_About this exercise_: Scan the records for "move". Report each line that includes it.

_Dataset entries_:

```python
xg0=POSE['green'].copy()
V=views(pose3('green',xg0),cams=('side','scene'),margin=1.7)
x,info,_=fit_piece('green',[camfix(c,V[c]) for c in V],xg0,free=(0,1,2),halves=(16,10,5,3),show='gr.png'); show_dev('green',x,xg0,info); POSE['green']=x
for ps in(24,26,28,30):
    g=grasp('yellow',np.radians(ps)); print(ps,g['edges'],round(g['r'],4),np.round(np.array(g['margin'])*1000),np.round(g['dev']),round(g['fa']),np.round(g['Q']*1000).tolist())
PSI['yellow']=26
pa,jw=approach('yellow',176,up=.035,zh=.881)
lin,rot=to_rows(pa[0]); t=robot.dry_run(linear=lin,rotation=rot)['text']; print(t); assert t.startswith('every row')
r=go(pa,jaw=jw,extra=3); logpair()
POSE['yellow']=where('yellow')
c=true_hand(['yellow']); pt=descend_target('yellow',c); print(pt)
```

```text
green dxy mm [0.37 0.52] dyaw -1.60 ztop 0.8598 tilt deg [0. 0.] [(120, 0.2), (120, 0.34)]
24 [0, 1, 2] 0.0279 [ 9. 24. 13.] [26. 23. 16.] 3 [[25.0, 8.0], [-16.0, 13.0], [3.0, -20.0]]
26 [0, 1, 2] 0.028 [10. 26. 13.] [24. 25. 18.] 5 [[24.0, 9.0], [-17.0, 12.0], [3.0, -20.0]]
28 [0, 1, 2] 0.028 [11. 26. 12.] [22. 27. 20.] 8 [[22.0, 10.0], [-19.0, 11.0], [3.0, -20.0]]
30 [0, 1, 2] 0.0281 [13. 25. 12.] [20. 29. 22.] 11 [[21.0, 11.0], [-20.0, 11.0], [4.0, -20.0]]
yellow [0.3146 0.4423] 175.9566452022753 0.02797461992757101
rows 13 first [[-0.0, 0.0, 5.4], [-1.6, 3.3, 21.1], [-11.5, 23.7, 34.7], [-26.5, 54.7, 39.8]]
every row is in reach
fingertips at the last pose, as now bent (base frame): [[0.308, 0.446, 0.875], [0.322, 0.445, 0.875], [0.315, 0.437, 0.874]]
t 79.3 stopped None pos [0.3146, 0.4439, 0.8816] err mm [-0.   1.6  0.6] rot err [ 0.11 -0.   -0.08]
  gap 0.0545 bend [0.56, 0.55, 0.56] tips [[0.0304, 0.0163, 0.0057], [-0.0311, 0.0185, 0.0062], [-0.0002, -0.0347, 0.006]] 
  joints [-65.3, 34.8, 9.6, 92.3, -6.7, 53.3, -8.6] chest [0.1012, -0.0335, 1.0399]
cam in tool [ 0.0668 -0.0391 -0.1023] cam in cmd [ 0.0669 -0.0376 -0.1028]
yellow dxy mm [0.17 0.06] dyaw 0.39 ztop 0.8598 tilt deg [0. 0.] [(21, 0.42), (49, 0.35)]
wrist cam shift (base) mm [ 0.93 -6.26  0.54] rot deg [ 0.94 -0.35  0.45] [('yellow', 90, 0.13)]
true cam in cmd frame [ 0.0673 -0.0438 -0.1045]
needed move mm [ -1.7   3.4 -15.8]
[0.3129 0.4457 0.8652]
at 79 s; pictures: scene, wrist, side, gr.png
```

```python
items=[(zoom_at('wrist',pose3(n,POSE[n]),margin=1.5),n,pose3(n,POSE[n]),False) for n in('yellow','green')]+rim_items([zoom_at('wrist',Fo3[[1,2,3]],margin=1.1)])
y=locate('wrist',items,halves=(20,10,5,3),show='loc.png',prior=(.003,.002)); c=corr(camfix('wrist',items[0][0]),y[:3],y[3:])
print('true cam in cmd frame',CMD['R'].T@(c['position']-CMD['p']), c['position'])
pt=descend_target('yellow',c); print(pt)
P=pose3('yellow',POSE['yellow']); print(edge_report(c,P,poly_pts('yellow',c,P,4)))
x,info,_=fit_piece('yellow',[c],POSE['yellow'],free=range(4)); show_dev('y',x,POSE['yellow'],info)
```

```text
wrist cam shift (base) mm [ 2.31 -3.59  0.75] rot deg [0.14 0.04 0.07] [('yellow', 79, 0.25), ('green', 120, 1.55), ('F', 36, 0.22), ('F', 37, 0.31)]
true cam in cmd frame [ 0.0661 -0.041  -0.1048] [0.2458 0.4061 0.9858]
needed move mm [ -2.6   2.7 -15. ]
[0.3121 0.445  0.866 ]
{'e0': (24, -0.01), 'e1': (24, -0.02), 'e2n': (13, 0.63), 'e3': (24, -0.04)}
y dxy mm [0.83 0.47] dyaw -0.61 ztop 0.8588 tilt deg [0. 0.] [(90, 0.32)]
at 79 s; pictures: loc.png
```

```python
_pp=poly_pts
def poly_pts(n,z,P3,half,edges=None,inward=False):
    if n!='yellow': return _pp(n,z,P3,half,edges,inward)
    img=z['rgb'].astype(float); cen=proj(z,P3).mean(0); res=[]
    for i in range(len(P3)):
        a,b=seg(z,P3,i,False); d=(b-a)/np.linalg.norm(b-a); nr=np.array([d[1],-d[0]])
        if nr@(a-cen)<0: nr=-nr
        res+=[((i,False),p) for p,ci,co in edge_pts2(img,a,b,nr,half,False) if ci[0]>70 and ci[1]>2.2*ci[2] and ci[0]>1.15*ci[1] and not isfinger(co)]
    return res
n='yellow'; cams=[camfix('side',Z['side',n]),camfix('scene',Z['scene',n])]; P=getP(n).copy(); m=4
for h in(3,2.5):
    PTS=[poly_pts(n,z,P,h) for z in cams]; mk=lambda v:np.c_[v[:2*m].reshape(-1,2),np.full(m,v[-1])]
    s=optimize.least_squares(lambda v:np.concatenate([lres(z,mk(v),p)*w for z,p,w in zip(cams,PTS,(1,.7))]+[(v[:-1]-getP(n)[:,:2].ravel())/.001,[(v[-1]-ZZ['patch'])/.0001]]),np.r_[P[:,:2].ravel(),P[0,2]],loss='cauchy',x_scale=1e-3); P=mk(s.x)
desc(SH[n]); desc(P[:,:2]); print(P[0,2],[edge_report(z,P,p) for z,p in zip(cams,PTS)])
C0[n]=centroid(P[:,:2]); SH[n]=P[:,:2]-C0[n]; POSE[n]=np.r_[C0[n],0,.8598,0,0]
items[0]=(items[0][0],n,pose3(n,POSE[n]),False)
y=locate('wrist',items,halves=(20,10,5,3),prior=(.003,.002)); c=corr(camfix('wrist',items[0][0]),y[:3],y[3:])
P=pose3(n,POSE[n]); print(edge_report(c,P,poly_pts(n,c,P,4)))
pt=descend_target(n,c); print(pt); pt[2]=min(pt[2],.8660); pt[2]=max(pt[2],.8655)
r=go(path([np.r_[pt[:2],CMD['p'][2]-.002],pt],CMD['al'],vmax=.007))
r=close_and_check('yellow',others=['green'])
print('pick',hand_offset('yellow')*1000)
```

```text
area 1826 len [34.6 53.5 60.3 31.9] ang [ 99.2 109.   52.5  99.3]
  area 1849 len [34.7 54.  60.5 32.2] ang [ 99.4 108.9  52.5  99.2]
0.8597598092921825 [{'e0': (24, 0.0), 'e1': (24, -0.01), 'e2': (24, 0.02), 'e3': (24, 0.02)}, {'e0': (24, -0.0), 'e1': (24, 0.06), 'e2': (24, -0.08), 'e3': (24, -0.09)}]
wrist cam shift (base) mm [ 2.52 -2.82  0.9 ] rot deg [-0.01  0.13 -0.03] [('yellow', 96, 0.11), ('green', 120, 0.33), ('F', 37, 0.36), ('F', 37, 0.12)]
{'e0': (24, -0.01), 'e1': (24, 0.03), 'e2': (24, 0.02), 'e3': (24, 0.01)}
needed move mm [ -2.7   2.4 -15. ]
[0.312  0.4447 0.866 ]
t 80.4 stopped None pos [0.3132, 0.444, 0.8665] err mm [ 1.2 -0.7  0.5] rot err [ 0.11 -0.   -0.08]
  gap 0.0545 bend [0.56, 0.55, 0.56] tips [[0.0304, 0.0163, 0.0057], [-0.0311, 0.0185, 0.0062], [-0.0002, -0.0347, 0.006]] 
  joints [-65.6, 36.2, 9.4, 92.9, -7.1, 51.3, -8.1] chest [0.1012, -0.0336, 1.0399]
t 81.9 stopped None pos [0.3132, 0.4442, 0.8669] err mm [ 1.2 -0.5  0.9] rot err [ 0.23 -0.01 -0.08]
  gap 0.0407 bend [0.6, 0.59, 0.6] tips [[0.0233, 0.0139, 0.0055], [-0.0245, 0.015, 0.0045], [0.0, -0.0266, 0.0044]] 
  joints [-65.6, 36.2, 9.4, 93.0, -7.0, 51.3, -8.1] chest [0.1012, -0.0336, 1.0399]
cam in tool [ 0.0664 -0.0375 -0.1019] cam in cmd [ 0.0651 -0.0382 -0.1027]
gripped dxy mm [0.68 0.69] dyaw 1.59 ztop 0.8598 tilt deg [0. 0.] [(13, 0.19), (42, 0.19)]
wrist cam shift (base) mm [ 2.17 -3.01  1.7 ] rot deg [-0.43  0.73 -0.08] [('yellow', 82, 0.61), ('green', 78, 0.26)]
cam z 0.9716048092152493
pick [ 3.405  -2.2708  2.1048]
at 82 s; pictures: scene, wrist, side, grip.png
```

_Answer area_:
needed move mm [ -1.7   3.4 -15.8]
needed move mm [ -2.6   2.7 -15. ]
needed move mm [ -2.7   2.4 -15. ]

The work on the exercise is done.